El inventor estaba sentado a la cabecera de la mesa, como siempre ordenando varios platos y vinos, aunque ya era bastante tarde. Alek había soportado demostraciones de laboratorio en Manhattan que habían durado hasta la madrugada.

Se volvió hacia Volger, que estaba junto a él.

—Esto llevará toda la noche, ¿verdad?

Al otro lado de la mesa, Bauer carraspeó.

—En realidad, señor, en Berlín el sol sale a las siete. Esto significa que aquí será medianoche.

—Pues claro. Una observación excelente, Hans —dijo Alek.

—¿De veras creéis que terminará la guerra moviendo un interruptor? —preguntó Volger.

Alek no respondió; se recostó en la silla cuando sirvieron el primer plato de la noche: un consomé de sopa de tortuga. Hoffman y Bauer miraron sus boles dubitativamente. Ambos se habían ahorrado asistir a las fiestas de Tesla en Manhattan, pero allí, en la soledad de Long Island, había pocos reporteros e inversores, de modo que los habían invitado como a los demás huéspedes. Los ingenieros jefe de Tesla también estaban presentes, tan inmaculados de chaqué como lo estaban en sus batas blancas.

Como siempre en la mesa del inventor, las bestias fabricadas estaban prohibidas. Alek echaba de menos el peso de Bovril en su hombro y sus murmullos sin sentido, especialmente los fragmentos con el acento escocés de Deryn.

—Parecéis cualquier cosa menos serena, Su Majestad —dijo Volger—. ¿Tal vez os apetezca un paseo junto al mar después de cenar?

—Hace un poco de frío para eso.

—Eso parece. Y hay demasiadas cosas desagradables en el agua.

Alek suspiró. Había hablado demasiado sobre los caminantes anfibios delante de Volger.

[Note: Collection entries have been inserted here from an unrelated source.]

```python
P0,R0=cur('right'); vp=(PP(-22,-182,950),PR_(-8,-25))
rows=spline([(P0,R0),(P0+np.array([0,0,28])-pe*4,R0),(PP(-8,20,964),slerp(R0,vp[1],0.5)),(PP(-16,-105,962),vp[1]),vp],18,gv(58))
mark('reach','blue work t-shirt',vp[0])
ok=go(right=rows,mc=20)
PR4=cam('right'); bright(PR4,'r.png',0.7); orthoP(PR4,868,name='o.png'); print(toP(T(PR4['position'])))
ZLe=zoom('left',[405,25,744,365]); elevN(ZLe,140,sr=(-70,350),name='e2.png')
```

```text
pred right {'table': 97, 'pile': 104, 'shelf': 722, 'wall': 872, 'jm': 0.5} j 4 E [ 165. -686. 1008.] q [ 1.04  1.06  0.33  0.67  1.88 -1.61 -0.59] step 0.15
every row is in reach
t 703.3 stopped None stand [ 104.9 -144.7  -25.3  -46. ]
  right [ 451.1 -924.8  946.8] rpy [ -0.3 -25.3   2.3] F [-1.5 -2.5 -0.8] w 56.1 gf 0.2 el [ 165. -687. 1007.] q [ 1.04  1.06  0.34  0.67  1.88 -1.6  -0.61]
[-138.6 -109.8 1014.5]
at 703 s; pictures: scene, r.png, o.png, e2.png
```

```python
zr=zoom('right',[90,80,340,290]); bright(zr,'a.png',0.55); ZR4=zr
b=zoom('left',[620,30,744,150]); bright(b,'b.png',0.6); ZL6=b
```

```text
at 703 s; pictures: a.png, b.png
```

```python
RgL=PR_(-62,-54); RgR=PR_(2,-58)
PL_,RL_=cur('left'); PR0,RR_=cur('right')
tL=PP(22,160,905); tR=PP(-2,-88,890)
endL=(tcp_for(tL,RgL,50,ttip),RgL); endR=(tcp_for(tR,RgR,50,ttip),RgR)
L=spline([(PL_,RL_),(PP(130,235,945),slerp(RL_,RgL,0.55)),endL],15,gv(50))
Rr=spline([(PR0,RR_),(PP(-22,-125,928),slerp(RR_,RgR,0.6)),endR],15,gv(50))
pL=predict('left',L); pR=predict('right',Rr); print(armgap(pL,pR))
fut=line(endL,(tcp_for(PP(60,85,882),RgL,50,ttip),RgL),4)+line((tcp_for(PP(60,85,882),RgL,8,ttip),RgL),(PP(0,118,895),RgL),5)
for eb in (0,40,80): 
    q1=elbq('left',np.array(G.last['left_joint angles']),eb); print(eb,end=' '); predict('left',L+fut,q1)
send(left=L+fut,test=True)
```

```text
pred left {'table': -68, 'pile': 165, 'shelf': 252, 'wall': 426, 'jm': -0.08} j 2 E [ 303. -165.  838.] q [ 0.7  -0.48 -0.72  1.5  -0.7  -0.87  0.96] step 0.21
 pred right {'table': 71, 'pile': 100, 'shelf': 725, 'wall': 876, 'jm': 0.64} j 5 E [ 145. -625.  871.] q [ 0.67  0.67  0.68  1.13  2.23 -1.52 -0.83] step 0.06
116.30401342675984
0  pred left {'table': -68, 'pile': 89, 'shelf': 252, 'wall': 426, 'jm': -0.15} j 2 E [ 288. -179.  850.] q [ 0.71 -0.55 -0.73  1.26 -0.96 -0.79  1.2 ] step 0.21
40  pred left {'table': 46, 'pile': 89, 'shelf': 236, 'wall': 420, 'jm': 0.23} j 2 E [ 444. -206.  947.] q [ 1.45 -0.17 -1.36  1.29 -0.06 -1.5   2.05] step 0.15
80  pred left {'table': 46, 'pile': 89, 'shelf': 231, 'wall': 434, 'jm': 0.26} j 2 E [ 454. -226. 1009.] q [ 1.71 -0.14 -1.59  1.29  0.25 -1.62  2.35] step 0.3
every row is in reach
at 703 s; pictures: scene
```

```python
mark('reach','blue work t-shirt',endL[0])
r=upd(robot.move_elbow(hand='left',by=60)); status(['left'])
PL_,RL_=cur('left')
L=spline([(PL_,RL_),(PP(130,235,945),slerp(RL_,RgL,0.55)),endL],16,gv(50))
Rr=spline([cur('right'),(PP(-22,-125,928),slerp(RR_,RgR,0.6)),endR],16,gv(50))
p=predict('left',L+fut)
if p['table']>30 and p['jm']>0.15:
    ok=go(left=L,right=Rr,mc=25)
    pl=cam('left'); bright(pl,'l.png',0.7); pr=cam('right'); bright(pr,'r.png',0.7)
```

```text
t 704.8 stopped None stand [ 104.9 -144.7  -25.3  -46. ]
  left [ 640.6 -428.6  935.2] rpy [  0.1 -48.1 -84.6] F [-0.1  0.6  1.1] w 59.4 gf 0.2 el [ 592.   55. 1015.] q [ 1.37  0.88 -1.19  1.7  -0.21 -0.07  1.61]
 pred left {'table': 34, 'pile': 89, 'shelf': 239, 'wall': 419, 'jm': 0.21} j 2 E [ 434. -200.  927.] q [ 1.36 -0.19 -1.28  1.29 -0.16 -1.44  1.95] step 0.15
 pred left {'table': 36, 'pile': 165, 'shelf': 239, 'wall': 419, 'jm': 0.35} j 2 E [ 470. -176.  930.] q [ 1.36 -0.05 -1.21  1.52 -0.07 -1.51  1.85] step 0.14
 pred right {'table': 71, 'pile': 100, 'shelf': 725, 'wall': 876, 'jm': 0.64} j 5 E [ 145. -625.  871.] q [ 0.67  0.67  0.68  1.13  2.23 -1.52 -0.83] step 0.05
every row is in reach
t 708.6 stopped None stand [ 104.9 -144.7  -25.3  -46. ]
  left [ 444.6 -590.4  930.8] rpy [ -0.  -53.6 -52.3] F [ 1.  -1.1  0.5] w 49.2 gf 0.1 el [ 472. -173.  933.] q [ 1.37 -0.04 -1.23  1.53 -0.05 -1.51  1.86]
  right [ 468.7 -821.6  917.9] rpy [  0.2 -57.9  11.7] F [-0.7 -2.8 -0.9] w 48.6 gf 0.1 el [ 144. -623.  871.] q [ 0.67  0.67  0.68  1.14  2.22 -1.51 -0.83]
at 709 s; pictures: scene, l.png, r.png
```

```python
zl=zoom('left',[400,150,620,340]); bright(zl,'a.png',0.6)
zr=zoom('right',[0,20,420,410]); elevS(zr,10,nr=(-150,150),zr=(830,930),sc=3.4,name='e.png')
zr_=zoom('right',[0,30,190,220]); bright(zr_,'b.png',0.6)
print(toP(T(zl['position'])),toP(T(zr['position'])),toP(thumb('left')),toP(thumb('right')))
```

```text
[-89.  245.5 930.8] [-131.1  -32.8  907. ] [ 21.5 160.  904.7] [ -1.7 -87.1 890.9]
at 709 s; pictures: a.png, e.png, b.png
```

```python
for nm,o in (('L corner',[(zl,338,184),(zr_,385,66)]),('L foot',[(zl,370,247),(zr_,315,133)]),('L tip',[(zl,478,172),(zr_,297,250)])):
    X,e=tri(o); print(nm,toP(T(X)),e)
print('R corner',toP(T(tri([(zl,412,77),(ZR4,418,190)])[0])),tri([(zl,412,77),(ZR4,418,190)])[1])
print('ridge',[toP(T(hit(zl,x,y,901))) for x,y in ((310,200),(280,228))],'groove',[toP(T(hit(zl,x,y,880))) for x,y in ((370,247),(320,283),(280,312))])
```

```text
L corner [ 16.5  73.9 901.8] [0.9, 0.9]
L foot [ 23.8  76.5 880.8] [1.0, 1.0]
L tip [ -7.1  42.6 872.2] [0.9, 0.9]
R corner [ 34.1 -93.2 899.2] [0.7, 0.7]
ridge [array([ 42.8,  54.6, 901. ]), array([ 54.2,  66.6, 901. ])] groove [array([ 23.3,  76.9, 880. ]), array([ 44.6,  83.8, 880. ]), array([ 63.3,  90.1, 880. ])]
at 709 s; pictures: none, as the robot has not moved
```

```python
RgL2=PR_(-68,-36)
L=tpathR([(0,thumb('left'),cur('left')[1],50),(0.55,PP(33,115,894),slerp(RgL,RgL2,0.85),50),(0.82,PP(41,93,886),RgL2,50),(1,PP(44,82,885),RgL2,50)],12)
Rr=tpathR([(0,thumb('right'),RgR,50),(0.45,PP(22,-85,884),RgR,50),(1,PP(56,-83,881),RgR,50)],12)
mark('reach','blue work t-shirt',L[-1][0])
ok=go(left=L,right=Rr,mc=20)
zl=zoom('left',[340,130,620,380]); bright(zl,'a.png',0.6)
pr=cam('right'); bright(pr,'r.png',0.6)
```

El hombre no dejaría de insistir hasta que se lo contase.

—Estaba pensando en visitantes —dijo Alek en voz baja—. Alemanes.

—No me había dado cuenta de que los habían invitado.

—Se han invitado ellos mismos.

Volger echó un vistazo al otro lado de la mesa, donde Tesla estaba entreteniendo al puñado de reporteros ordenando que volviesen a colocar correctamente los cubiertos. Siempre insistía en que los tenedores, las cucharas y los cuchillos debían disponerse en múltiplos de tres. El personal del Waldorf-Astoria se había acostumbrado a sus excentricidades, pero sus criados en Shoreham aún estaban aprendiendo.

—¿Quién os ha hablado de esos caminantes anfibios? —preguntó Volger en voz baja.

—Deryn. Y no puedo decir la fuente. En cualquier caso no podemos hacer gran cosa excepto esperar.

—¿Es que no os he enseñado nada? —reprendió Volger—. Siempre hay una forma u otra de prepararse.

—El Leviathan está estacionado cerca, listo para protegernos. Y los preparativos están sobrevalorados. El hecho de que estemos en América en lugar de en los Alpes es una buena prueba de ello.

—El hecho de que vos estéis vivo prueba bastante lo contrario —dijo Volger.

A continuación se inclinó hacia el otro lado para murmurar algo a Bauer, Hoffman y Klopp.

Alek se permitió relajarse y disfrutar de la comida, aliviado de haber confesado el secreto a Volger. Ciertamente, el hombre podía ser un instigador hasta la médula, un conspirador reservado en quien no se podía confiar completamente, pero por suerte jamás rompería un juramento, el que le había hecho al padre de Alek. Cada acto enervante que Volger había hecho, desde sus extenuantes lecciones de esgrima hasta el chantaje a Deryn, había sido para proteger a Alek y verle un día en el trono.

Cuando el conde volvió a dirigirse a Alek, dejando a los otros hombres aún murmurando, dijo:

—Estad preparado, Su Alteza.

—Debería haber sabido que guardabais un as en la manga.

—No tengo otra elección. Por más que nos alejemos de la guerra, esta siempre nos alcanza —dijo Volger.